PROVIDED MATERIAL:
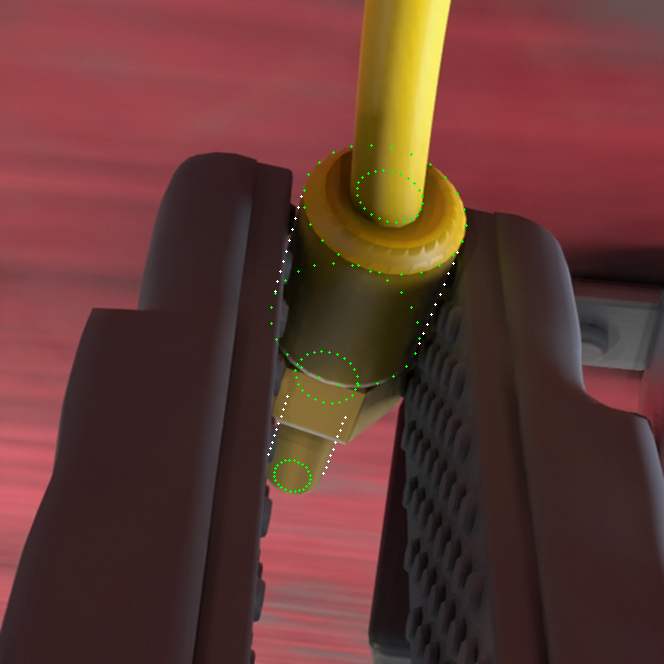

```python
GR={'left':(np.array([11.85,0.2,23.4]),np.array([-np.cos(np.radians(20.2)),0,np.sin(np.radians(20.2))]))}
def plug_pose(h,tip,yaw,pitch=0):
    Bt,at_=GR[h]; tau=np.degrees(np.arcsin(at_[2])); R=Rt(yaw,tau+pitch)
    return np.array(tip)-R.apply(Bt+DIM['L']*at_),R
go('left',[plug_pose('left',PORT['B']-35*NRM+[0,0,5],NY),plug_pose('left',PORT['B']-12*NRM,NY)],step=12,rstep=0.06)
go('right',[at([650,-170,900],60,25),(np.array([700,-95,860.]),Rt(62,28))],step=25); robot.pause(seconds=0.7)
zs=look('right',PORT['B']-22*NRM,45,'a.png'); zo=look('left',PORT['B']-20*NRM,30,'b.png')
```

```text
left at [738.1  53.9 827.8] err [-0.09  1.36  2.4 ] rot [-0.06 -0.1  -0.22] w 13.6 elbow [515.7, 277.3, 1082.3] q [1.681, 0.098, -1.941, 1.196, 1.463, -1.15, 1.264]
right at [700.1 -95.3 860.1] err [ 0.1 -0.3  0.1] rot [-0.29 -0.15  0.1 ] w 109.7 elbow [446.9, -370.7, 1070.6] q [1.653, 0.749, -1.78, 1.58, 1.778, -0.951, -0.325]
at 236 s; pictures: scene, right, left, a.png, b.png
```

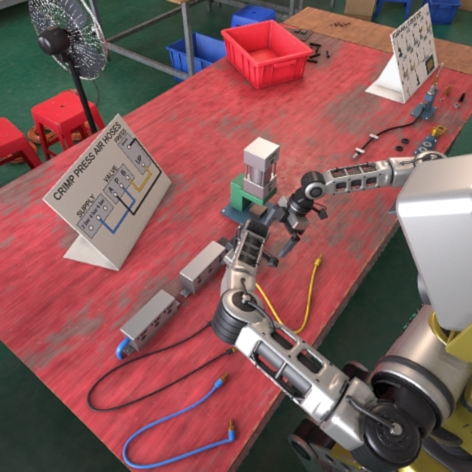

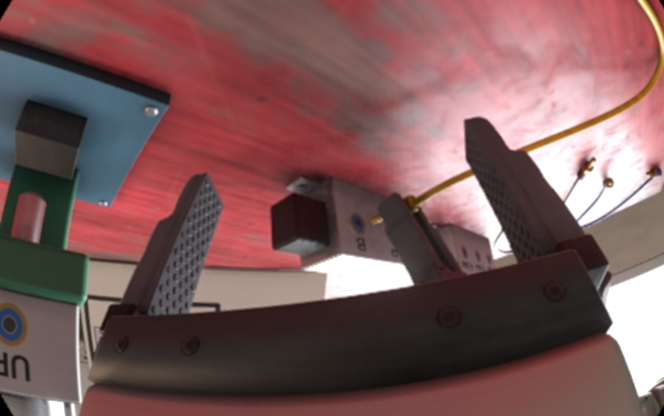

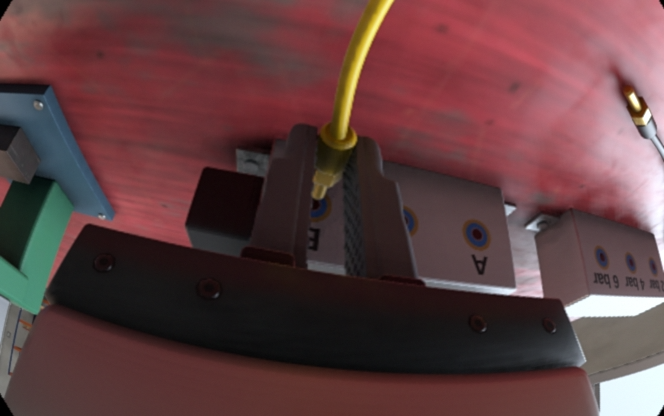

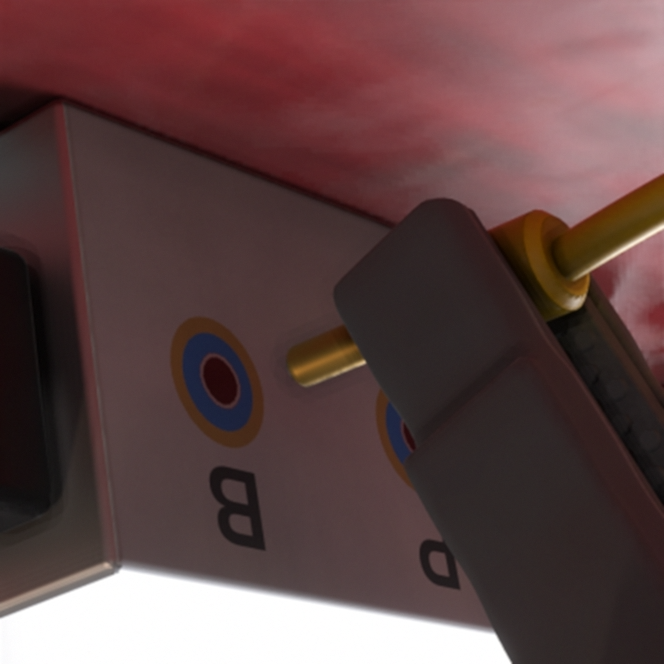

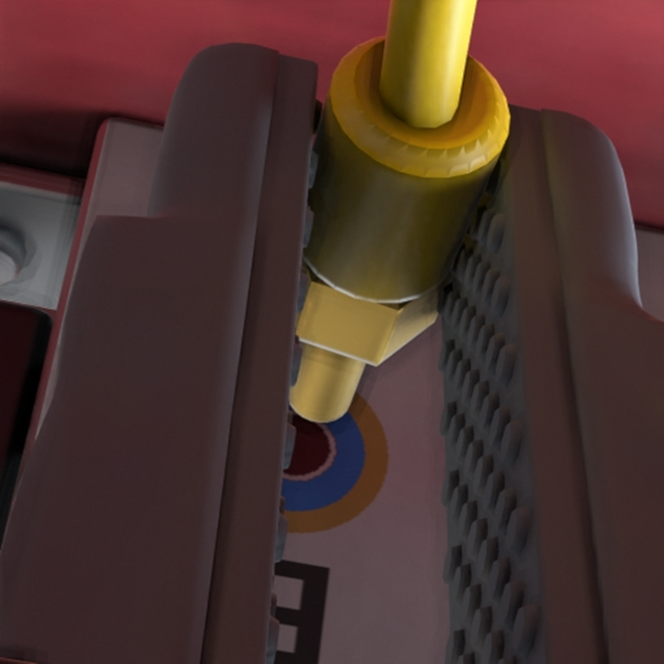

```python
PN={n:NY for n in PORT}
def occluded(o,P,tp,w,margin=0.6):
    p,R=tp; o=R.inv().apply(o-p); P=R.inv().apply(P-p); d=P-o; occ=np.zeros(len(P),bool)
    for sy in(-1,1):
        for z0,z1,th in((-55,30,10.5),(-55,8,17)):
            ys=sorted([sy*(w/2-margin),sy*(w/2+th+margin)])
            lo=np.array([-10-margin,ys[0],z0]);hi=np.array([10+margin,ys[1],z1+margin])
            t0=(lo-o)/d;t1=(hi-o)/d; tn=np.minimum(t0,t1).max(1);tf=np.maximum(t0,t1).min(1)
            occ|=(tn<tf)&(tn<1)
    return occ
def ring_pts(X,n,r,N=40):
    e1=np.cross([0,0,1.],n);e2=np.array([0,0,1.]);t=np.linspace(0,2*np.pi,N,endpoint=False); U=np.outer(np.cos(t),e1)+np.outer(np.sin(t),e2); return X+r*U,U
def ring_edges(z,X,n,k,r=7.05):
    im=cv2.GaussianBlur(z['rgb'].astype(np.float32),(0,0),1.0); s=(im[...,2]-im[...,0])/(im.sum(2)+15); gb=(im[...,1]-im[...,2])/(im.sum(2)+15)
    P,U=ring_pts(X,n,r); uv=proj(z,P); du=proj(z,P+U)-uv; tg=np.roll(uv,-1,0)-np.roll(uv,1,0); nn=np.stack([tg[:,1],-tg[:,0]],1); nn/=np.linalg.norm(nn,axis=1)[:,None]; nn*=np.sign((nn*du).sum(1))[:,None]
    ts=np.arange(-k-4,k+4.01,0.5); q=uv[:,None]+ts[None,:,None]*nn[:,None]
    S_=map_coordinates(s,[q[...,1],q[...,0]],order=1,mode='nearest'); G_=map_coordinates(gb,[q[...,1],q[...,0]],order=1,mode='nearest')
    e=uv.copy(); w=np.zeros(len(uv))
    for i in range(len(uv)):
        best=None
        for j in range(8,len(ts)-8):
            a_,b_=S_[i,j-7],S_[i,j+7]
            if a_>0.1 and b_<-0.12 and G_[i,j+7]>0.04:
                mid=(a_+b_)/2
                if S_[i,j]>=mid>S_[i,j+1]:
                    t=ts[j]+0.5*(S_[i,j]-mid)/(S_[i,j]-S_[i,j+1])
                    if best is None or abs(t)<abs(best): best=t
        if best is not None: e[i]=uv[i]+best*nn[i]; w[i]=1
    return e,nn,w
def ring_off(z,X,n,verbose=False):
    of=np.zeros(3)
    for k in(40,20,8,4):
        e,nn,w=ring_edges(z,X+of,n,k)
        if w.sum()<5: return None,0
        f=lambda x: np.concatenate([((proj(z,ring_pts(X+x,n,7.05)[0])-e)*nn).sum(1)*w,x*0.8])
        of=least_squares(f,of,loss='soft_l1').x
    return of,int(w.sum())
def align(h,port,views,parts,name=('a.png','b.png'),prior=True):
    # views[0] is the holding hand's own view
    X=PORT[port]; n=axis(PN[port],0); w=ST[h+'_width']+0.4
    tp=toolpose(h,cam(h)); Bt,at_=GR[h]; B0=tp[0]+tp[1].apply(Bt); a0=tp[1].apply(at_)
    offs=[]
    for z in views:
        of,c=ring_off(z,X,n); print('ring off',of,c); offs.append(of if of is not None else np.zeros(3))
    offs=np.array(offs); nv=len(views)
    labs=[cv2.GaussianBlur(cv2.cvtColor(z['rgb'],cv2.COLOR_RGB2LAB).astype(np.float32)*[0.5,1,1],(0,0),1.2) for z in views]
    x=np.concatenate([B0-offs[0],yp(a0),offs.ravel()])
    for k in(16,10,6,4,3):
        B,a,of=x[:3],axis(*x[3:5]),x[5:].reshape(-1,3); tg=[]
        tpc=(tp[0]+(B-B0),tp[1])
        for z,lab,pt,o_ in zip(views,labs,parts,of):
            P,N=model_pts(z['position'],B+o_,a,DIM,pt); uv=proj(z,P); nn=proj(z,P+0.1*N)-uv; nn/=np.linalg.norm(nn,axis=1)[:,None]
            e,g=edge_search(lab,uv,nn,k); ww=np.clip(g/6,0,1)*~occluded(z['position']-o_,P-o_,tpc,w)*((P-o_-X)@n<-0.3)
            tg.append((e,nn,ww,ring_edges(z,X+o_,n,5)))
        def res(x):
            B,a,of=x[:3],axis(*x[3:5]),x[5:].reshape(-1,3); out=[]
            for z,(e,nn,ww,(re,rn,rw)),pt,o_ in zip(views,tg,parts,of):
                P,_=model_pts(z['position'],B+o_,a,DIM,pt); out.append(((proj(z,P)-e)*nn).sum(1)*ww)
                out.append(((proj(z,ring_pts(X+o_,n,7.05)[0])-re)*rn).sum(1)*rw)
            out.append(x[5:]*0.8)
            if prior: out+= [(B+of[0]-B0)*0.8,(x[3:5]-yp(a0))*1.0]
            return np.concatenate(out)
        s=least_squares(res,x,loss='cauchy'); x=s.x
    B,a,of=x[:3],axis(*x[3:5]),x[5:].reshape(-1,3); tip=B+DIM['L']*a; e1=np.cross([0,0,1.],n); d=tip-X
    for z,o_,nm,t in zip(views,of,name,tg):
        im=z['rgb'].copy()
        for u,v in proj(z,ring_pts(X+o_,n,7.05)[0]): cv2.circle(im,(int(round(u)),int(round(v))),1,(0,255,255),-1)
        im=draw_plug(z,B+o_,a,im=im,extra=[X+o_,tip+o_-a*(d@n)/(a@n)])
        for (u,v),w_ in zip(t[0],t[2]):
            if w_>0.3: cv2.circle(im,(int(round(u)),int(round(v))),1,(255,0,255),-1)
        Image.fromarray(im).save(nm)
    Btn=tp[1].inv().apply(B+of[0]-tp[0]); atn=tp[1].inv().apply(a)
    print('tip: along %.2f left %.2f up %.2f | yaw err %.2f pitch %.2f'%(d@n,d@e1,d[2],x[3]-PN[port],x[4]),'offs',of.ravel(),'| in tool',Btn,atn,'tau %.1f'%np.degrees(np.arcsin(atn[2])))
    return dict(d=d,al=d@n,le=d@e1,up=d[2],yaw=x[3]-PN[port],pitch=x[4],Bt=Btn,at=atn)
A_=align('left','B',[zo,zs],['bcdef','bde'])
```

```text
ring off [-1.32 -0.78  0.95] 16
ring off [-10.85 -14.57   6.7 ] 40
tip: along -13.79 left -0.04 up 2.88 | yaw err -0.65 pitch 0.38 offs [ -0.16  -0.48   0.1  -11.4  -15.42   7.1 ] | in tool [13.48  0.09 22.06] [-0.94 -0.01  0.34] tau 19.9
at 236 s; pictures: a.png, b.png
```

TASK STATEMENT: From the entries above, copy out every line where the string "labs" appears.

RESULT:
    labs=[cv2.GaussianBlur(cv2.cvtColor(z['rgb'],cv2.COLOR_RGB2LAB).astype(np.float32)*[0.5,1,1],(0,0),1.2) for z in views]
        for z,lab,pt,o_ in zip(views,labs,parts,of):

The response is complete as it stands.